The Flatlands noted in an issue published on the one-year anniversary of the Ad Hoc Committee (AHC) boycott that, of the Committee’s two goals (raising community awareness of educational inequality in Oakland, and effecting systemic educational reform), only the first had truly been achieved. No substantial increase in funding for flatlands schools had been secured, nor had any progress been made on curbing the racist, authoritarian disciplinary actions sanctioned by the district; moreover, tensions between teachers and students & community groups had never been higher.

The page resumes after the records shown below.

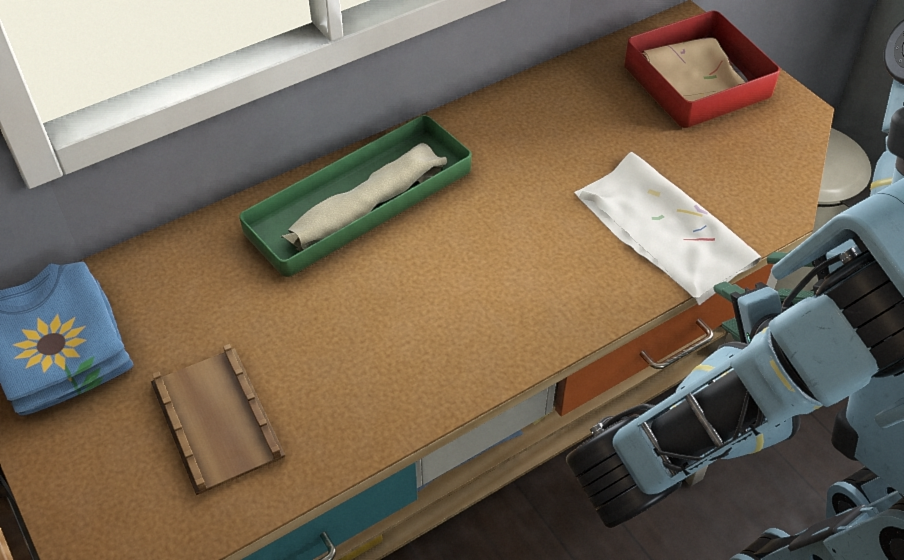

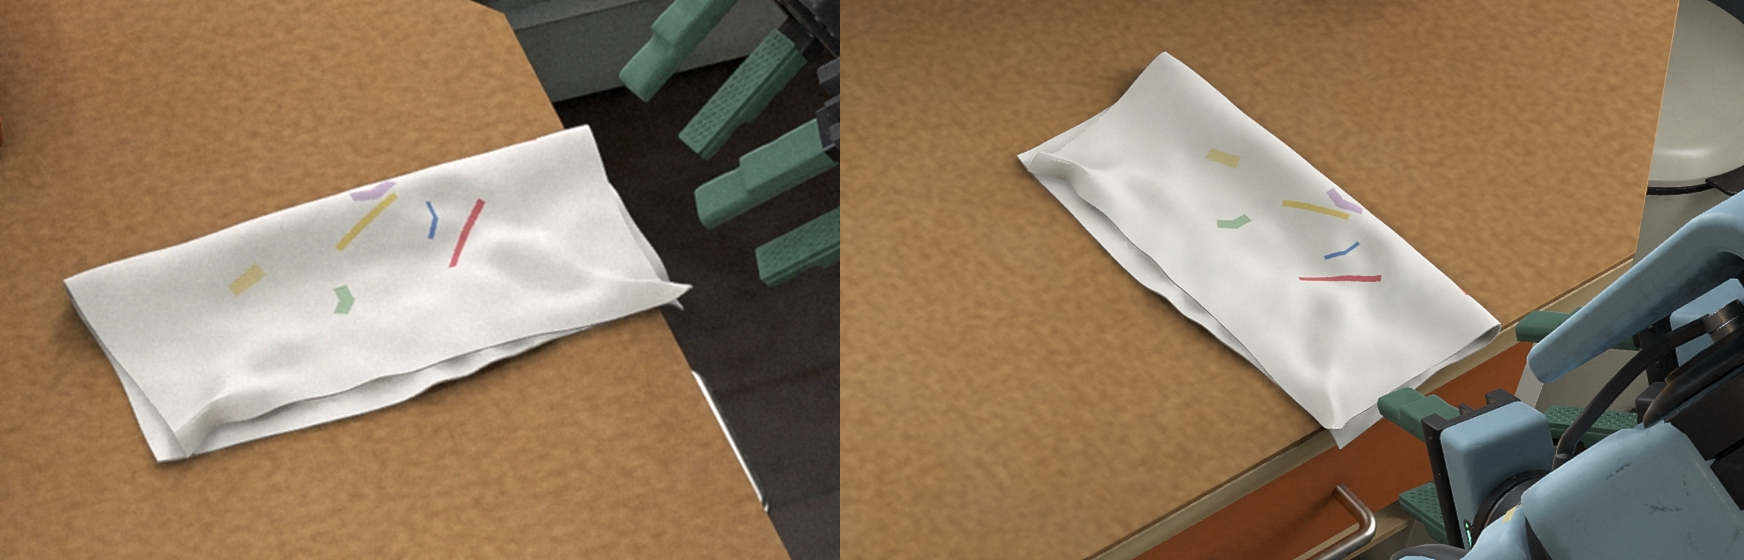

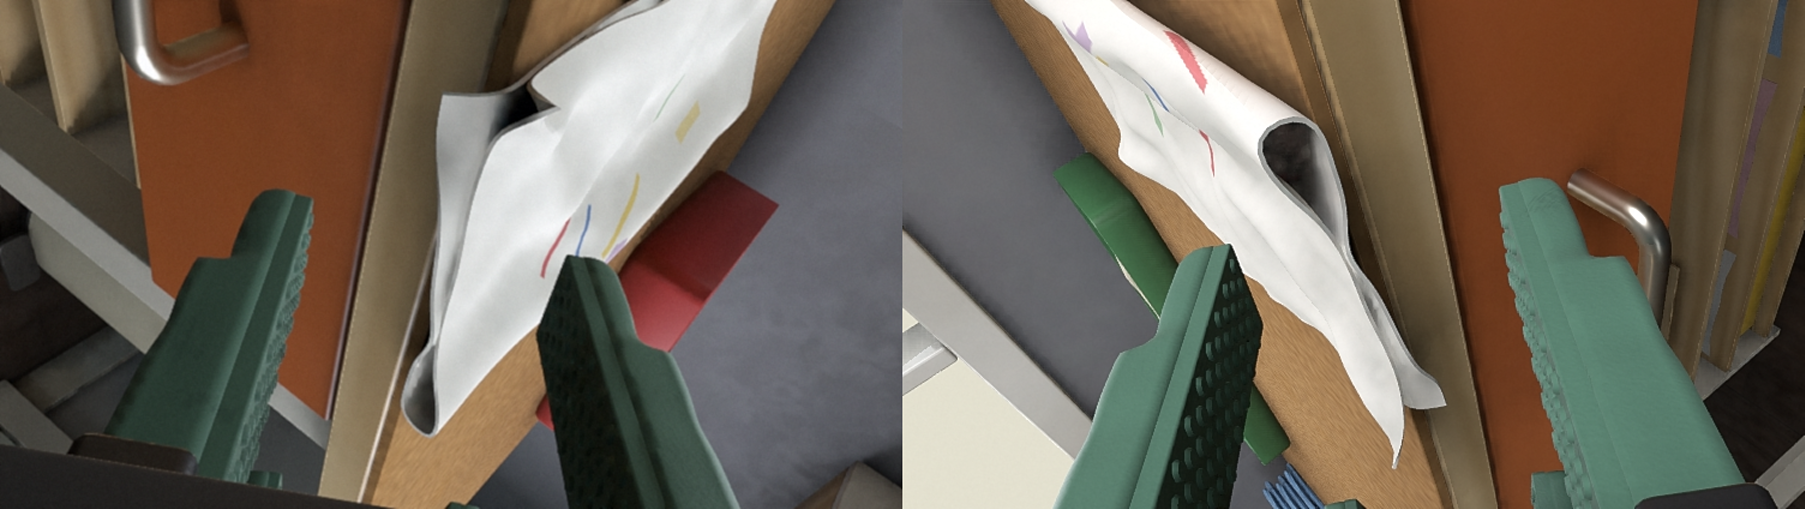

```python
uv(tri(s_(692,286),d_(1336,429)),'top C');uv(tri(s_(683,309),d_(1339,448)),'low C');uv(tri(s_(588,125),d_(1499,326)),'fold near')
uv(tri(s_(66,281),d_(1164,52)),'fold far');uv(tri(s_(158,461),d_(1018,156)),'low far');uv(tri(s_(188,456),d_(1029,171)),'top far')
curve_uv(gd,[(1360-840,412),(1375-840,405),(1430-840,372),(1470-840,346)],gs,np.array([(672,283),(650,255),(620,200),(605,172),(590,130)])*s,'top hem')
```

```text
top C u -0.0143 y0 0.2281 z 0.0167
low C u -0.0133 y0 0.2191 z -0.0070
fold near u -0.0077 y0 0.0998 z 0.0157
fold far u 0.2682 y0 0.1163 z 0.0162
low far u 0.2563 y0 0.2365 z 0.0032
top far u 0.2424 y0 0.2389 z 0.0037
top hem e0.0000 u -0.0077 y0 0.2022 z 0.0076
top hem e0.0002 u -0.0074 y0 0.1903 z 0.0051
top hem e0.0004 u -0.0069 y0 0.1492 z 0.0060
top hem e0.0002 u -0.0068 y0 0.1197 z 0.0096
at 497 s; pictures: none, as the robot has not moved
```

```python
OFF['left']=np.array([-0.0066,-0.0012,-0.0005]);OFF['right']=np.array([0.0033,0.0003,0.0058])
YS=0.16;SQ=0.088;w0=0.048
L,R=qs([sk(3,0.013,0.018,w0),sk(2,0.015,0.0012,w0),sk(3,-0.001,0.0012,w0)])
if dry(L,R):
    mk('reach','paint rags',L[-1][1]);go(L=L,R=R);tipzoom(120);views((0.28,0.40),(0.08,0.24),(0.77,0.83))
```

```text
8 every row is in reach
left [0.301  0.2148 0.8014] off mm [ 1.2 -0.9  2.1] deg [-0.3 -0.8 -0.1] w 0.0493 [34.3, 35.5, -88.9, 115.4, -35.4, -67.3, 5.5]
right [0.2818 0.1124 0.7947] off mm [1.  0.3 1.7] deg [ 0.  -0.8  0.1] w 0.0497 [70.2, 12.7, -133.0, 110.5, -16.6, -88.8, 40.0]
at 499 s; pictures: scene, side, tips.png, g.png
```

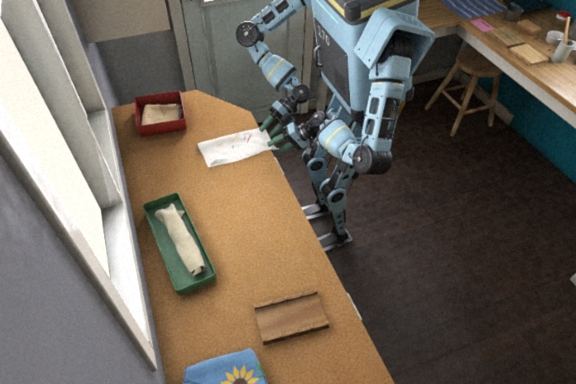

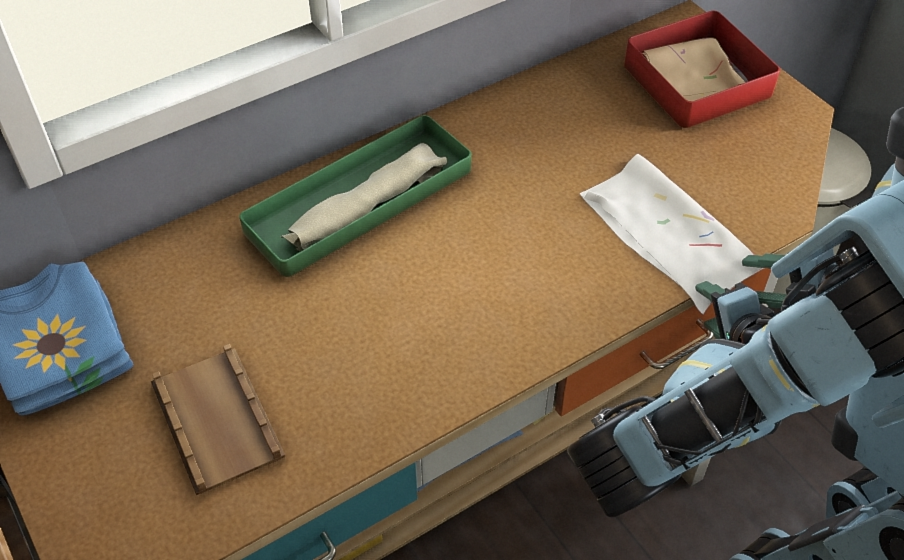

This article prints a September 19, 1967 speech given by John George before the Oakland School Board. In recent weeks negotiations between OEA and the School Board had broken down over the issue of teacher safety. Teachers claimed that they lacked adequate disciplinary procedures for unruly students, with several expressing that they had on occasion feared for their lives in the classroom. The Board had attempted to mollify them with a 5% raise, but negotiations remained at an impasse over the issue of discipline.

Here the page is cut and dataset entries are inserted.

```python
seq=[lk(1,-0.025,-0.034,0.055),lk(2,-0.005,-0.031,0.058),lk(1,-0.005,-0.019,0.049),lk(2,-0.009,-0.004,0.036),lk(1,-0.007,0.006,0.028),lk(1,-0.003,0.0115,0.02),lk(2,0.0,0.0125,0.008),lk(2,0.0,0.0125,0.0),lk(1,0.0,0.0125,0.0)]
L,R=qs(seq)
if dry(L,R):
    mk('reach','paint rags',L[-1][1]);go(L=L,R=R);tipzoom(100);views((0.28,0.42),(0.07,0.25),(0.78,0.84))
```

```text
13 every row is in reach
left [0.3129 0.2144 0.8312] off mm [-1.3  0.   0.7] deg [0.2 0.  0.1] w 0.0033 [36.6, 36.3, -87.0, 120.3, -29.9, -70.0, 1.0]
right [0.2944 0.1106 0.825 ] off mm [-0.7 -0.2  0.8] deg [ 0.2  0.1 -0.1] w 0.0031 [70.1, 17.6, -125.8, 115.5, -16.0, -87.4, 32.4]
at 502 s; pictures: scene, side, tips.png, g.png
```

George’s speech was directed primarily at the OEA members in the meeting’s audience. In it, he links the struggle of teachers in the workplace to the struggle of poor and marginalized peoples for dignity and justice. Since students, parents and teachers were “equally governed by educational policy decisions,” their collective efforts ought to be linked and mutually-reinforcing. George recognized that inadequate funding and stagnant wages drove much of the teachers’ dissatisfaction, noting that he too favored amelioration of these concerns.

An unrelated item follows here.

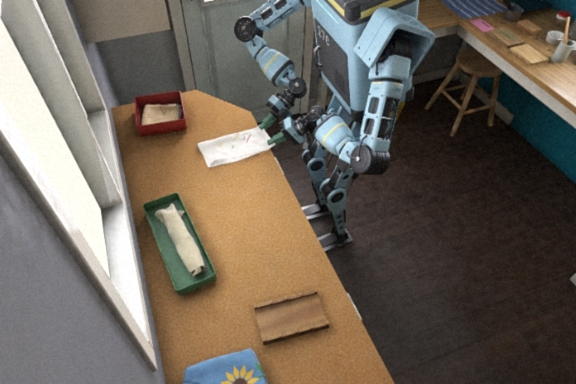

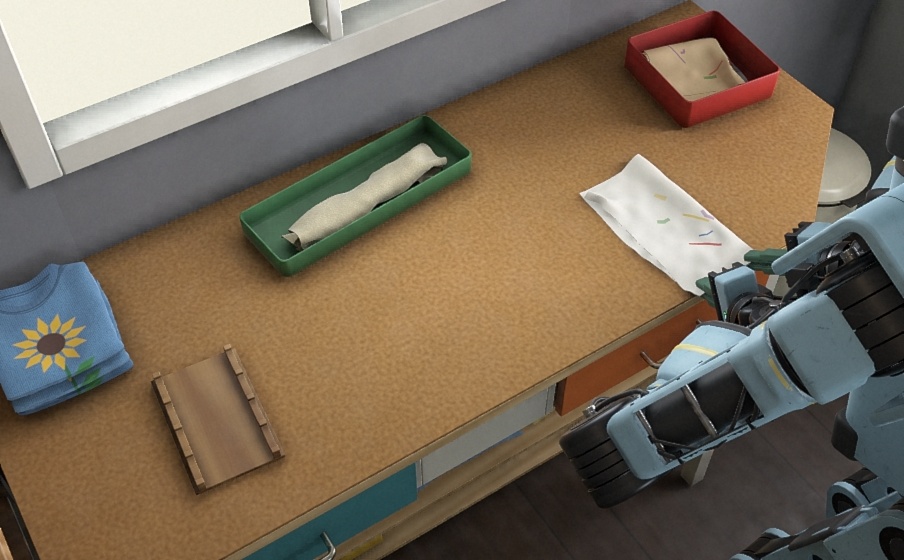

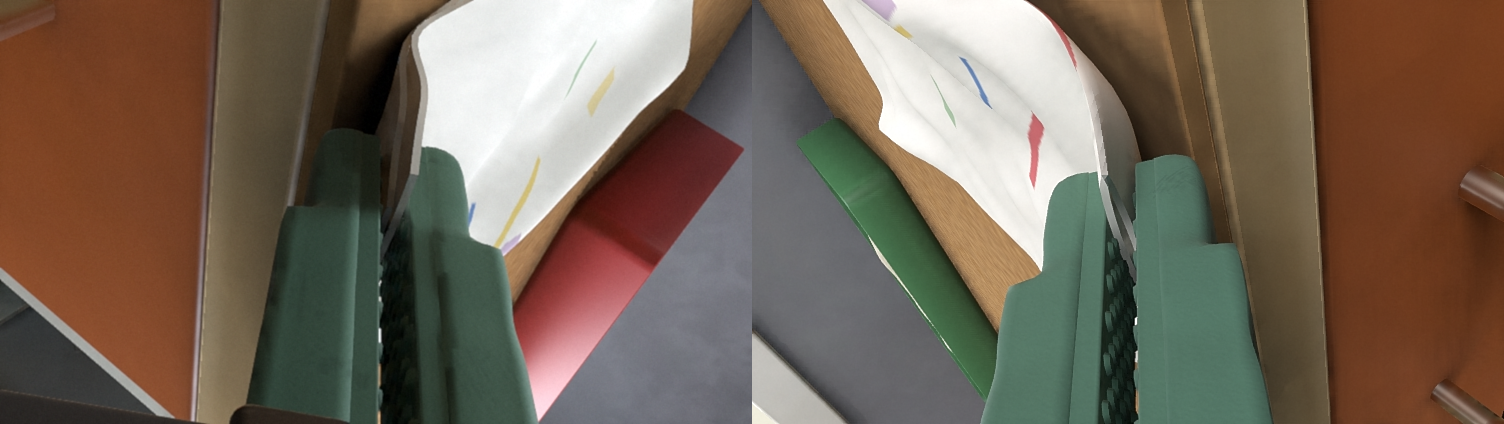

On the issue of discipline, however, he saw the problem as one of basic human dignity: students (especially Black and Mexican-American ones) who were mistreated or misunderstood by their teachers were treated as disruptions and threats, subjected to arbitrary suspensions and expulsions, even corporal punishment. What these students required was not discipline but understanding, investment in individual talents rather than one-size-fits-all education. Dissatisfaction with the educational status quo in Oakland, he noted, had long gone unaddressed but not unarticulated, and misunderstandings between teachers and the community largely arose from distrust and unfamiliarity. In bridging these gaps and building social and cultural connections between the two groups, he hoped to find a collective solution to the city’s educational woes.